Department of Radiation Oncology, Keck School of Medicine, University of Southern California, Los Angeles, CA, United States of America.
Department of Neurological Surgery, Keck School of Medicine, University of Southern California, Los Angeles, CA, United States of America.
Phys Med Biol. 2021 Jan 13;66(1):015003. doi: 10.1088/1361-6560/abca53.

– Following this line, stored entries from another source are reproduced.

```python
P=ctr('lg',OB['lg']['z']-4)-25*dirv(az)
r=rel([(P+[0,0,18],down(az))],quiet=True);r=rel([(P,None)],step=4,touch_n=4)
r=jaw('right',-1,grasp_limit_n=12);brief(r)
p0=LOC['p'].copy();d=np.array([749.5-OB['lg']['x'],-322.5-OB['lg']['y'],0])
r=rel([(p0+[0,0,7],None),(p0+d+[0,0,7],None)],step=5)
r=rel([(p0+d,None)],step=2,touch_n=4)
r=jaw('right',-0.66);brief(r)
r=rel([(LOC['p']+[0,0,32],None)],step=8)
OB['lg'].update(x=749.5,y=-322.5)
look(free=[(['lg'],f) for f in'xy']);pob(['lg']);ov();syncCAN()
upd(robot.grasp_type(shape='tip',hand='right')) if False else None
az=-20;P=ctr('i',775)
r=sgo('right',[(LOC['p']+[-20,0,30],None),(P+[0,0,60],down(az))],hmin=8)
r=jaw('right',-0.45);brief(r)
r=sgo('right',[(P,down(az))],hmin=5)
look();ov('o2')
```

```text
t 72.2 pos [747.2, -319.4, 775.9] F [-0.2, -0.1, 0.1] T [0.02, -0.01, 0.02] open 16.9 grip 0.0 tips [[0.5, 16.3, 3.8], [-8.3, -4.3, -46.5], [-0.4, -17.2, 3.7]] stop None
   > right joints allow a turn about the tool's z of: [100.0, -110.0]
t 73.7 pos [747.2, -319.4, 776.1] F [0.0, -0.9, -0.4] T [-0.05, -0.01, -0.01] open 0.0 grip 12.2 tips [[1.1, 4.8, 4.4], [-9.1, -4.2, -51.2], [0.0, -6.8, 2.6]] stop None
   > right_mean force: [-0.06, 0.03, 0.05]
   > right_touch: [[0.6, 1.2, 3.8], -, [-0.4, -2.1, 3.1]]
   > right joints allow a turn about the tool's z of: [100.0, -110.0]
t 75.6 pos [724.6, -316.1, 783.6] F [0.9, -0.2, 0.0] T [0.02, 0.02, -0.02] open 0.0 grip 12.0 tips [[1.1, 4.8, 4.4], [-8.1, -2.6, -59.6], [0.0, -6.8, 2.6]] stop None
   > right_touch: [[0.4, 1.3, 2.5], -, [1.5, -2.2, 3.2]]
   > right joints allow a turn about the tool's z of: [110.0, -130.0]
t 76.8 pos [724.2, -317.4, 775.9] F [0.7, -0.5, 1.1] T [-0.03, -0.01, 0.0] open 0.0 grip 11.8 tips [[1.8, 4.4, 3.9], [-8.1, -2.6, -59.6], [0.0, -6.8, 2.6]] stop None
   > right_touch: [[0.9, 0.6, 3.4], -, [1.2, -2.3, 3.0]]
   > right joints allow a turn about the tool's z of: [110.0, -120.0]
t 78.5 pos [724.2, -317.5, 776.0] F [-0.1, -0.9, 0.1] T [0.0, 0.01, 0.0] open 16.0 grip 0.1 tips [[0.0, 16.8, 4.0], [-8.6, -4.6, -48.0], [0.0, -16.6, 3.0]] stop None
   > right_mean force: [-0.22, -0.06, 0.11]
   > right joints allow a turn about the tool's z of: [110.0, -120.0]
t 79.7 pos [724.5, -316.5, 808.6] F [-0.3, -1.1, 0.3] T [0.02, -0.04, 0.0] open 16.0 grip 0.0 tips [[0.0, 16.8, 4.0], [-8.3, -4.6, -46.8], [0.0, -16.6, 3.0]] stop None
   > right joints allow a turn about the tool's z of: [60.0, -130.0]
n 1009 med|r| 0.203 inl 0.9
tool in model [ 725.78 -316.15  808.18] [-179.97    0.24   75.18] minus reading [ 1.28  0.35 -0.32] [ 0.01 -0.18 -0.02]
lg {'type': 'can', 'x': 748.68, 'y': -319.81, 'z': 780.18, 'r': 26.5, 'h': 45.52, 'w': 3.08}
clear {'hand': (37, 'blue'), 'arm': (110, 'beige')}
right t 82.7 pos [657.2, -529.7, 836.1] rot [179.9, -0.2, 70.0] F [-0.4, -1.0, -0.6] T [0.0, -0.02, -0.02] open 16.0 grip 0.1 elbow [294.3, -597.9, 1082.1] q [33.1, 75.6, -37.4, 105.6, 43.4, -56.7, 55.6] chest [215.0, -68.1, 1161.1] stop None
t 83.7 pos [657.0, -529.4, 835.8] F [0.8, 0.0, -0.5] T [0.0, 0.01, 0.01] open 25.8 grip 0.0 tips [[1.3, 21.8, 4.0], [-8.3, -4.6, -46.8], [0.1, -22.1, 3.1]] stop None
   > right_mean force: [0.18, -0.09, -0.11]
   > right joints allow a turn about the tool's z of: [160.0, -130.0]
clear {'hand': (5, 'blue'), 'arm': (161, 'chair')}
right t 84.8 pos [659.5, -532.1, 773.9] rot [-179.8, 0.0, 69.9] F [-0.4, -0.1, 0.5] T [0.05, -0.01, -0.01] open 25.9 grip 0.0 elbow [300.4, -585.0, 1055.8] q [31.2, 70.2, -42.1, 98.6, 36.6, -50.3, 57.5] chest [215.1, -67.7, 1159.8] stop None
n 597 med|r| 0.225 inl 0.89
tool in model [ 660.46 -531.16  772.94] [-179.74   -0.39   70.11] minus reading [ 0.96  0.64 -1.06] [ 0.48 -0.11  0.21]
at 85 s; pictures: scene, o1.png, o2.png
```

Detection of brain metastases is a paramount task in cancer management due both to the number of high-risk patients and the difficulty of achieving consistent detection. In this study, we aim to improve the accuracy of automated brain metastasis (BM) detection methods using a novel asymmetric UNet (asym-UNet) architecture. An end-to-end asymmetric 3D-UNet architecture, with two down-sampling arms and one up-sampling arm, was constructed to capture the imaging features. The two down-sampling arms were trained using two different kernels (3 × 3 × 3 and 1 × 1 × 3, respectively) with the kernel (1 × 1 × 3) dominating the learning. As a comparison, vanilla single 3D UNets were trained with different kernels and evaluated using the same datasets. Voxel-based Dice similarity coefficient (DSC), sensitivity (S ), precision (P ), BM-based sensitivity (S ), and false detection rate (F ) were used to evaluate model performance. Contrast-enhanced T1 MR images from 195 patients with a total of 1034 BMs were solicited from our institutional stereotactic radiosurgery database. The patient cohort was split into training (160 patients, 809 lesions), validation (20 patients, 136 lesions), and testing (15 patients, 89 lesions) datasets. The lesions in the testing dataset were further divided into two subgroups based on the diameters (small S = 1-10 mm, large L = 11-26 mm). In the testing dataset, there were 72 and 17 BMs in the S and L sub-groups, respectively. Among all trained networks, asym-UNet achieved the highest DSC of 0.84 and lowest F of 0.24. Although vanilla 3D-UNet with a single 1 × 1 × 3 kernel achieved the highest sensitivities for the S group, it resulted in the lowest precision and highest false detection rate. Asym-UNet was shown to balance sensitivity and false detection rate as well as keep the segmentation accuracy high. The novel asym-UNet segmentation network showed overall competitive segmentation performance and more pronounced improvement in hard-to-detect small BMs comparing to the vanilla single 3D UNet.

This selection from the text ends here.